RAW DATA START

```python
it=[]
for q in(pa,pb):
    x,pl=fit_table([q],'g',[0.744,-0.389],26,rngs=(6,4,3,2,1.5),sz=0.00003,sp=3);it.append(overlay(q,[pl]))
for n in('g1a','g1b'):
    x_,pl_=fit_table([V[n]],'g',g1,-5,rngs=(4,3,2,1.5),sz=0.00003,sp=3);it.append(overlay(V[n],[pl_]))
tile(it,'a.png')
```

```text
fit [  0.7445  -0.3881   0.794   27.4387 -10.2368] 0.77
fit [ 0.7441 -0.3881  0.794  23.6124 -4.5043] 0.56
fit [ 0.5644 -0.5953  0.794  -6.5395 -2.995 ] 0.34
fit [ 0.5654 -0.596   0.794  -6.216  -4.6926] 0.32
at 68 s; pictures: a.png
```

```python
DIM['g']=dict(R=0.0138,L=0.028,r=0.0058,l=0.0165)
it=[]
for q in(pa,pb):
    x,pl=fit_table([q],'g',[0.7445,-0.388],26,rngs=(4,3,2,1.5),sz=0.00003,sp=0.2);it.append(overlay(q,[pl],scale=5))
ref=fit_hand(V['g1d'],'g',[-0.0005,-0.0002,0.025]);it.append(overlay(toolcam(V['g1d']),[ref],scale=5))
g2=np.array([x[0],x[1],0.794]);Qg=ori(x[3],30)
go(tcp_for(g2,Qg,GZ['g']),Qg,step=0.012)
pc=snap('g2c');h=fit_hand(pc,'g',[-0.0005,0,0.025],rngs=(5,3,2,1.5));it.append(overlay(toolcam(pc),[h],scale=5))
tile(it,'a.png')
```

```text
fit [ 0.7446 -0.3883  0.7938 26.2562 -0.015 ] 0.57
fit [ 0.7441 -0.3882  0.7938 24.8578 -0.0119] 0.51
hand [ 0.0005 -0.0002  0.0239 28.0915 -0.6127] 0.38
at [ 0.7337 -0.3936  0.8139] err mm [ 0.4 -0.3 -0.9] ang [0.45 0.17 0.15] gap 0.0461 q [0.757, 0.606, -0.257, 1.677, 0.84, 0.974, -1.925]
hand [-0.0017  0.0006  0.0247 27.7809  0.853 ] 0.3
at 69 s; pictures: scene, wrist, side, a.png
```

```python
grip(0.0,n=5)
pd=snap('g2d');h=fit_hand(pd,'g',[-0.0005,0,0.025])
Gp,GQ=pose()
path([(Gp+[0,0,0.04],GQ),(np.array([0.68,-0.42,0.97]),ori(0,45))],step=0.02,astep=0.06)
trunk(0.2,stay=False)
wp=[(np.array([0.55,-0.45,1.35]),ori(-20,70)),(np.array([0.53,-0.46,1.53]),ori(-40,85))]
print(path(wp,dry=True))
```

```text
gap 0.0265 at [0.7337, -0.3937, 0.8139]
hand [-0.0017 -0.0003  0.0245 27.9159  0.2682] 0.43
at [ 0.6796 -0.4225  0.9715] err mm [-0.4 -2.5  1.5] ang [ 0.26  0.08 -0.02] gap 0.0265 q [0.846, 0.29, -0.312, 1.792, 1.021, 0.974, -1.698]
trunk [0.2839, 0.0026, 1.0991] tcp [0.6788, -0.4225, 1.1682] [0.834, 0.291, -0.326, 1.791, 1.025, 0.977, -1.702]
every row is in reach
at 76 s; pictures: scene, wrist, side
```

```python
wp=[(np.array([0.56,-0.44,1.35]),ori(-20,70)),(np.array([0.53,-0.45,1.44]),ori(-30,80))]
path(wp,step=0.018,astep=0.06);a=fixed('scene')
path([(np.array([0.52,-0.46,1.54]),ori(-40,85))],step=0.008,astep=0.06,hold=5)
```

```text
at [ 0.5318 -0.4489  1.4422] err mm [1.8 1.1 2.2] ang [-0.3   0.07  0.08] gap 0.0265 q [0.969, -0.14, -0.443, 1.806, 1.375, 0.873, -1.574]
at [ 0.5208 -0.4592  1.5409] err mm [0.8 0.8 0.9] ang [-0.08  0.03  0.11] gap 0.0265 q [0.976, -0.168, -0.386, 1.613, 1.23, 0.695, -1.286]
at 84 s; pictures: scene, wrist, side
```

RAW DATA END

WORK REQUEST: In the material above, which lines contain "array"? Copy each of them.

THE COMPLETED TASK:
g2=np.array([x[0],x[1],0.794]);Qg=ori(x[3],30)
path([(Gp+[0,0,0.04],GQ),(np.array([0.68,-0.42,0.97]),ori(0,45))],step=0.02,astep=0.06)
wp=[(np.array([0.55,-0.45,1.35]),ori(-20,70)),(np.array([0.53,-0.46,1.53]),ori(-40,85))]
wp=[(np.array([0.56,-0.44,1.35]),ori(-20,70)),(np.array([0.53,-0.45,1.44]),ori(-30,80))]
path([(np.array([0.52,-0.46,1.54]),ori(-40,85))],step=0.008,astep=0.06,hold=5)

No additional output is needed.